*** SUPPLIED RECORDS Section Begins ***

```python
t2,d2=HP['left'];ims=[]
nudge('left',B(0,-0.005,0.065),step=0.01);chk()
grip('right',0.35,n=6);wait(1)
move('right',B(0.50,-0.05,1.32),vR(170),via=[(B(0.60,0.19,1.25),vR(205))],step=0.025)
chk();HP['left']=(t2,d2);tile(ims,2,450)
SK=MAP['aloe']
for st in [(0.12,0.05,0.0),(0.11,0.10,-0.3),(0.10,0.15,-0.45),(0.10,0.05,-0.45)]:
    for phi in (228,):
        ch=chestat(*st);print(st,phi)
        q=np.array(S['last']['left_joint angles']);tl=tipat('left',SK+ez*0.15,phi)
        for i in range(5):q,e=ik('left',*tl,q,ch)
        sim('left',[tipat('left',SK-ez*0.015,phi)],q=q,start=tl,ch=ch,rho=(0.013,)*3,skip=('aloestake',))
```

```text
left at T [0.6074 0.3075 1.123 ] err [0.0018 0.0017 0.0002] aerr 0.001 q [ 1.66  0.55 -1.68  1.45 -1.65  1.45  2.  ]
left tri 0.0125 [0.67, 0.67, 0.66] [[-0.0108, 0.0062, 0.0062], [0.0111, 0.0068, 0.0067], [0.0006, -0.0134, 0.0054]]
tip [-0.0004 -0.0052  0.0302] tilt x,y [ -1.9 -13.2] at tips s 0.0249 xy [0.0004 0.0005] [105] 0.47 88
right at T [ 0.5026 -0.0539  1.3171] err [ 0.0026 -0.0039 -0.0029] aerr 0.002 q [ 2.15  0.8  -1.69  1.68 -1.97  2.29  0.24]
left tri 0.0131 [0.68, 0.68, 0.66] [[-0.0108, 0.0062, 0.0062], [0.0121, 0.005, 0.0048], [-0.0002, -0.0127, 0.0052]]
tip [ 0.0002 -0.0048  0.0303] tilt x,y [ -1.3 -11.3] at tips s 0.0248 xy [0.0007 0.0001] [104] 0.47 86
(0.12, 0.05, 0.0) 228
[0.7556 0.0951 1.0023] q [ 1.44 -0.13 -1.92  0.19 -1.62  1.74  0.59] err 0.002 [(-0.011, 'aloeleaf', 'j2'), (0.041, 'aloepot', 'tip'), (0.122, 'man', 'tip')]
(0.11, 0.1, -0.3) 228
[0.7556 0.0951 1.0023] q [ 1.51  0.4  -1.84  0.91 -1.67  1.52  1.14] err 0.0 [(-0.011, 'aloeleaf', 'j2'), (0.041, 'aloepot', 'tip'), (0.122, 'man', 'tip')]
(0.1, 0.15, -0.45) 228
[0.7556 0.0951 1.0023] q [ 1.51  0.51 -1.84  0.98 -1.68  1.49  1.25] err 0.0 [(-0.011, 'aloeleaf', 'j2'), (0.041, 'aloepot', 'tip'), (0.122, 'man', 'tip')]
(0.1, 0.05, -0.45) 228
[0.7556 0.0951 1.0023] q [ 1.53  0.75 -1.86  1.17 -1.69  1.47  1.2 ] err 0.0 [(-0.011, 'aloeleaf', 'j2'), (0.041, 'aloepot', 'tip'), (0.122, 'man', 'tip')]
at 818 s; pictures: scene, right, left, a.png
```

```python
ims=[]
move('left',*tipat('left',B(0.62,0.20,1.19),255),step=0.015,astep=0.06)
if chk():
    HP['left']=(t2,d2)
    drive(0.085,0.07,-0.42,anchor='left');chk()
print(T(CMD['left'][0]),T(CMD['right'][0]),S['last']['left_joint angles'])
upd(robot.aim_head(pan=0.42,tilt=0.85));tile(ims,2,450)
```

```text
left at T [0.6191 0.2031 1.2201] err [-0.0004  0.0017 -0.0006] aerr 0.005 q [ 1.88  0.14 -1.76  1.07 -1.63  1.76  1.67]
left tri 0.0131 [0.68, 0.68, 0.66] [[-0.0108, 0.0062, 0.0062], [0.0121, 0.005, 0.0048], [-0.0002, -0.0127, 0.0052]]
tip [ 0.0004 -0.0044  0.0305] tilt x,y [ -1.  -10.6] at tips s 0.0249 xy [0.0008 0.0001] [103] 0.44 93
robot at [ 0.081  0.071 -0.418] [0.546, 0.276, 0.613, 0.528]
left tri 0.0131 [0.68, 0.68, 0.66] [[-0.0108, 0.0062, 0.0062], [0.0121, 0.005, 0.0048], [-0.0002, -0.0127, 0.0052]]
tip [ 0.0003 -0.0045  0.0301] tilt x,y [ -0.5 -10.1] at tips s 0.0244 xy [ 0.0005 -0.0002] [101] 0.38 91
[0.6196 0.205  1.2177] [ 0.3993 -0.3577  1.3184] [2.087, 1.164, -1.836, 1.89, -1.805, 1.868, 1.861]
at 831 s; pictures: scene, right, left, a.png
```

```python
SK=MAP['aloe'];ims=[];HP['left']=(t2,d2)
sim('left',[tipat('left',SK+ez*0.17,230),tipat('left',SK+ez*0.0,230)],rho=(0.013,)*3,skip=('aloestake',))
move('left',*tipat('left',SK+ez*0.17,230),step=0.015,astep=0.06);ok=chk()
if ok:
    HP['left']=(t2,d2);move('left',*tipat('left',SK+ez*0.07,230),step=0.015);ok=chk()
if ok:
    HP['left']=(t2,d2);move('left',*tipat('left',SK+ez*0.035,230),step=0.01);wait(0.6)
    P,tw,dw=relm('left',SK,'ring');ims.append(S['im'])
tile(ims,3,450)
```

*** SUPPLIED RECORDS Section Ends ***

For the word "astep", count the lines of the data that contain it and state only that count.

2